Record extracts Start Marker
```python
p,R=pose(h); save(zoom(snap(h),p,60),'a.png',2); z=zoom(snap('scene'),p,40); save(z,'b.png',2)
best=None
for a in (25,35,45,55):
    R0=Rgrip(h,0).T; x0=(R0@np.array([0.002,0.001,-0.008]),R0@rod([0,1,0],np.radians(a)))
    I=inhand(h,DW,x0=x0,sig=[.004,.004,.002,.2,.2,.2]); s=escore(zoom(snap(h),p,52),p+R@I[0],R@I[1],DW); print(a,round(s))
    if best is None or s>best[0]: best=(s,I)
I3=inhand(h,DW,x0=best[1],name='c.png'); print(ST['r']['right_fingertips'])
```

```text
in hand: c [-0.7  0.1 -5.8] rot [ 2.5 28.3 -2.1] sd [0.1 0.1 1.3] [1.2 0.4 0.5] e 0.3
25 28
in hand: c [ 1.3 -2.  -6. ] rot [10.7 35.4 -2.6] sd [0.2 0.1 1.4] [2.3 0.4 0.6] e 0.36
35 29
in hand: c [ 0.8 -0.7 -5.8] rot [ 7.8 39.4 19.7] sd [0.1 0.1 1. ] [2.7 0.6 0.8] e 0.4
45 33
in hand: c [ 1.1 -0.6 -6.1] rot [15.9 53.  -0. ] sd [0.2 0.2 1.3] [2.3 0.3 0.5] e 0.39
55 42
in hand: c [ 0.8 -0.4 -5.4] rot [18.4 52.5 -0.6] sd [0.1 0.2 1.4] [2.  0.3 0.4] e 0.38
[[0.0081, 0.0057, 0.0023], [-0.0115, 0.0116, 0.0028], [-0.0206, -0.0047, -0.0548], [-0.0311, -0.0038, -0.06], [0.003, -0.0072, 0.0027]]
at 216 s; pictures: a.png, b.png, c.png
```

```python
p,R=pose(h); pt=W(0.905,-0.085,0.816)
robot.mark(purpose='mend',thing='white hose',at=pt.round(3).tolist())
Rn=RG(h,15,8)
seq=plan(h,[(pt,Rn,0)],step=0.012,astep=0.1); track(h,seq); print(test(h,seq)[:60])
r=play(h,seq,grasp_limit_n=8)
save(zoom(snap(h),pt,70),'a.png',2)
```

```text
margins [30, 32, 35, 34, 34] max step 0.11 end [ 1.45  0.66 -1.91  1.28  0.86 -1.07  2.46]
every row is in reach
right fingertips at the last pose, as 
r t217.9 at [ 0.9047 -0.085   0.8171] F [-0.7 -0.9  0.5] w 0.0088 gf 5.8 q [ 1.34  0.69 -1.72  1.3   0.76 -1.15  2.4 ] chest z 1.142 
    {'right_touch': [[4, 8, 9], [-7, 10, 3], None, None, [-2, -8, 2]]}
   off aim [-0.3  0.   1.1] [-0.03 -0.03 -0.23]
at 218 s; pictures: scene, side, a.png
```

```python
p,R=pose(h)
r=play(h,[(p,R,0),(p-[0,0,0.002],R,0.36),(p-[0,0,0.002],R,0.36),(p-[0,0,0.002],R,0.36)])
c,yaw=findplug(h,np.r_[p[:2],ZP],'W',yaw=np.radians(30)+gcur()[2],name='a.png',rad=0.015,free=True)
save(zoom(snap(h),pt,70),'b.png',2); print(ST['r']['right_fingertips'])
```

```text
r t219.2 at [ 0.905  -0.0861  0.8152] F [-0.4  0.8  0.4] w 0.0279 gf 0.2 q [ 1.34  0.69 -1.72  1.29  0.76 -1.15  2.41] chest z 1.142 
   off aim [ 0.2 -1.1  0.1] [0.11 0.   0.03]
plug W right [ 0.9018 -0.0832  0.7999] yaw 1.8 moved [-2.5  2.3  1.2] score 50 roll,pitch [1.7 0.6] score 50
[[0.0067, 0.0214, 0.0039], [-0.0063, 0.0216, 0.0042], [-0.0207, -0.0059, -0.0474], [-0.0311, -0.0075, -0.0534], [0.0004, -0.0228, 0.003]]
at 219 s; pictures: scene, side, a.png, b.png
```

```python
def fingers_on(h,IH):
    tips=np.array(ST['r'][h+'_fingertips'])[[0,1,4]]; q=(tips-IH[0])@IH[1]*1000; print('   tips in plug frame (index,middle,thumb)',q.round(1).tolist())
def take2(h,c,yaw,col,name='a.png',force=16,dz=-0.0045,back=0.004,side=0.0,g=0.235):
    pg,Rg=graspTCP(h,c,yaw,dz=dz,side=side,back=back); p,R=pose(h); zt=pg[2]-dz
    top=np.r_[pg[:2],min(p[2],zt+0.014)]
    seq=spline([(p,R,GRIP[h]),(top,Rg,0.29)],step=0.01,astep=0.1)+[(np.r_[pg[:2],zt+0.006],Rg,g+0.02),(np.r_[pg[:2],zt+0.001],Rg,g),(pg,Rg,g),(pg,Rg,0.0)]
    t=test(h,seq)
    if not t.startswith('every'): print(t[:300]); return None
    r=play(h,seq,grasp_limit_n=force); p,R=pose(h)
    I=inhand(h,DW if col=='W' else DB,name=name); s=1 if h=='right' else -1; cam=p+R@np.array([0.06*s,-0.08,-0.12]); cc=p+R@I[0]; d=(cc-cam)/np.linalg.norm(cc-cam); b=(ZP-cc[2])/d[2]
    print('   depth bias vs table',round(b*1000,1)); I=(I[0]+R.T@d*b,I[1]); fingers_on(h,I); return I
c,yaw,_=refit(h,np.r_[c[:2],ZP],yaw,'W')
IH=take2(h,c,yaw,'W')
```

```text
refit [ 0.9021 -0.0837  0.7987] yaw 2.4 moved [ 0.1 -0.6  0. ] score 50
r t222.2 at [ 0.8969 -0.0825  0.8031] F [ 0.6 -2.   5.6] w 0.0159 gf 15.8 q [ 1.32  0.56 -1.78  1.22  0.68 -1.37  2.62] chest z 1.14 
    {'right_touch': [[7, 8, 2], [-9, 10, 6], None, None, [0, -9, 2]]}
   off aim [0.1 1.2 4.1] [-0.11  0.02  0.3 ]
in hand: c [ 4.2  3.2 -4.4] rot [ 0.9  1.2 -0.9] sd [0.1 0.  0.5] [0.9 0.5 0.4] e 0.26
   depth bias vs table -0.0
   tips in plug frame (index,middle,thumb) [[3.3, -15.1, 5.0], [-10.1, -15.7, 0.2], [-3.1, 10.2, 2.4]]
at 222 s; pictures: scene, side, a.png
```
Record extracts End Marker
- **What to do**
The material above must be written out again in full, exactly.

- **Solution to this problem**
```python
p,R=pose(h); save(zoom(snap(h),p,60),'a.png',2); z=zoom(snap('scene'),p,40); save(z,'b.png',2)
best=None
for a in (25,35,45,55):
    R0=Rgrip(h,0).T; x0=(R0@np.array([0.002,0.001,-0.008]),R0@rod([0,1,0],np.radians(a)))
    I=inhand(h,DW,x0=x0,sig=[.004,.004,.002,.2,.2,.2]); s=escore(zoom(snap(h),p,52),p+R@I[0],R@I[1],DW); print(a,round(s))
    if best is None or s>best[0]: best=(s,I)
I3=inhand(h,DW,x0=best[1],name='c.png'); print(ST['r']['right_fingertips'])
```

```text
in hand: c [-0.7  0.1 -5.8] rot [ 2.5 28.3 -2.1] sd [0.1 0.1 1.3] [1.2 0.4 0.5] e 0.3
25 28
in hand: c [ 1.3 -2.  -6. ] rot [10.7 35.4 -2.6] sd [0.2 0.1 1.4] [2.3 0.4 0.6] e 0.36
35 29
in hand: c [ 0.8 -0.7 -5.8] rot [ 7.8 39.4 19.7] sd [0.1 0.1 1. ] [2.7 0.6 0.8] e 0.4
45 33
in hand: c [ 1.1 -0.6 -6.1] rot [15.9 53.  -0. ] sd [0.2 0.2 1.3] [2.3 0.3 0.5] e 0.39
55 42
in hand: c [ 0.8 -0.4 -5.4] rot [18.4 52.5 -0.6] sd [0.1 0.2 1.4] [2.  0.3 0.4] e 0.38
[[0.0081, 0.0057, 0.0023], [-0.0115, 0.0116, 0.0028], [-0.0206, -0.0047, -0.0548], [-0.0311, -0.0038, -0.06], [0.003, -0.0072, 0.0027]]
at 216 s; pictures: a.png, b.png, c.png
```

```python
p,R=pose(h); pt=W(0.905,-0.085,0.816)
robot.mark(purpose='mend',thing='white hose',at=pt.round(3).tolist())
Rn=RG(h,15,8)
seq=plan(h,[(pt,Rn,0)],step=0.012,astep=0.1); track(h,seq); print(test(h,seq)[:60])
r=play(h,seq,grasp_limit_n=8)
save(zoom(snap(h),pt,70),'a.png',2)
```

```text
margins [30, 32, 35, 34, 34] max step 0.11 end [ 1.45  0.66 -1.91  1.28  0.86 -1.07  2.46]
every row is in reach
right fingertips at the last pose, as 
r t217.9 at [ 0.9047 -0.085   0.8171] F [-0.7 -0.9  0.5] w 0.0088 gf 5.8 q [ 1.34  0.69 -1.72  1.3   0.76 -1.15  2.4 ] chest z 1.142 
    {'right_touch': [[4, 8, 9], [-7, 10, 3], None, None, [-2, -8, 2]]}
   off aim [-0.3  0.   1.1] [-0.03 -0.03 -0.23]
at 218 s; pictures: scene, side, a.png
```

```python
p,R=pose(h)
r=play(h,[(p,R,0),(p-[0,0,0.002],R,0.36),(p-[0,0,0.002],R,0.36),(p-[0,0,0.002],R,0.36)])
c,yaw=findplug(h,np.r_[p[:2],ZP],'W',yaw=np.radians(30)+gcur()[2],name='a.png',rad=0.015,free=True)
save(zoom(snap(h),pt,70),'b.png',2); print(ST['r']['right_fingertips'])
```

```text
r t219.2 at [ 0.905  -0.0861  0.8152] F [-0.4  0.8  0.4] w 0.0279 gf 0.2 q [ 1.34  0.69 -1.72  1.29  0.76 -1.15  2.41] chest z 1.142 
   off aim [ 0.2 -1.1  0.1] [0.11 0.   0.03]
plug W right [ 0.9018 -0.0832  0.7999] yaw 1.8 moved [-2.5  2.3  1.2] score 50 roll,pitch [1.7 0.6] score 50
[[0.0067, 0.0214, 0.0039], [-0.0063, 0.0216, 0.0042], [-0.0207, -0.0059, -0.0474], [-0.0311, -0.0075, -0.0534], [0.0004, -0.0228, 0.003]]
at 219 s; pictures: scene, side, a.png, b.png
```

```python
def fingers_on(h,IH):
    tips=np.array(ST['r'][h+'_fingertips'])[[0,1,4]]; q=(tips-IH[0])@IH[1]*1000; print('   tips in plug frame (index,middle,thumb)',q.round(1).tolist())
def take2(h,c,yaw,col,name='a.png',force=16,dz=-0.0045,back=0.004,side=0.0,g=0.235):
    pg,Rg=graspTCP(h,c,yaw,dz=dz,side=side,back=back); p,R=pose(h); zt=pg[2]-dz
    top=np.r_[pg[:2],min(p[2],zt+0.014)]
    seq=spline([(p,R,GRIP[h]),(top,Rg,0.29)],step=0.01,astep=0.1)+[(np.r_[pg[:2],zt+0.006],Rg,g+0.02),(np.r_[pg[:2],zt+0.001],Rg,g),(pg,Rg,g),(pg,Rg,0.0)]
    t=test(h,seq)
    if not t.startswith('every'): print(t[:300]); return None
    r=play(h,seq,grasp_limit_n=force); p,R=pose(h)
    I=inhand(h,DW if col=='W' else DB,name=name); s=1 if h=='right' else -1; cam=p+R@np.array([0.06*s,-0.08,-0.12]); cc=p+R@I[0]; d=(cc-cam)/np.linalg.norm(cc-cam); b=(ZP-cc[2])/d[2]
    print('   depth bias vs table',round(b*1000,1)); I=(I[0]+R.T@d*b,I[1]); fingers_on(h,I); return I
c,yaw,_=refit(h,np.r_[c[:2],ZP],yaw,'W')
IH=take2(h,c,yaw,'W')
```

```text
refit [ 0.9021 -0.0837  0.7987] yaw 2.4 moved [ 0.1 -0.6  0. ] score 50
r t222.2 at [ 0.8969 -0.0825  0.8031] F [ 0.6 -2.   5.6] w 0.0159 gf 15.8 q [ 1.32  0.56 -1.78  1.22  0.68 -1.37  2.62] chest z 1.14 
    {'right_touch': [[7, 8, 2], [-9, 10, 6], None, None, [0, -9, 2]]}
   off aim [0.1 1.2 4.1] [-0.11  0.02  0.3 ]
in hand: c [ 4.2  3.2 -4.4] rot [ 0.9  1.2 -0.9] sd [0.1 0.  0.5] [0.9 0.5 0.4] e 0.26
   depth bias vs table -0.0
   tips in plug frame (index,middle,thumb) [[3.3, -15.1, 5.0], [-10.1, -15.7, 0.2], [-3.1, 10.2, 2.4]]
at 222 s; pictures: scene, side, a.png
```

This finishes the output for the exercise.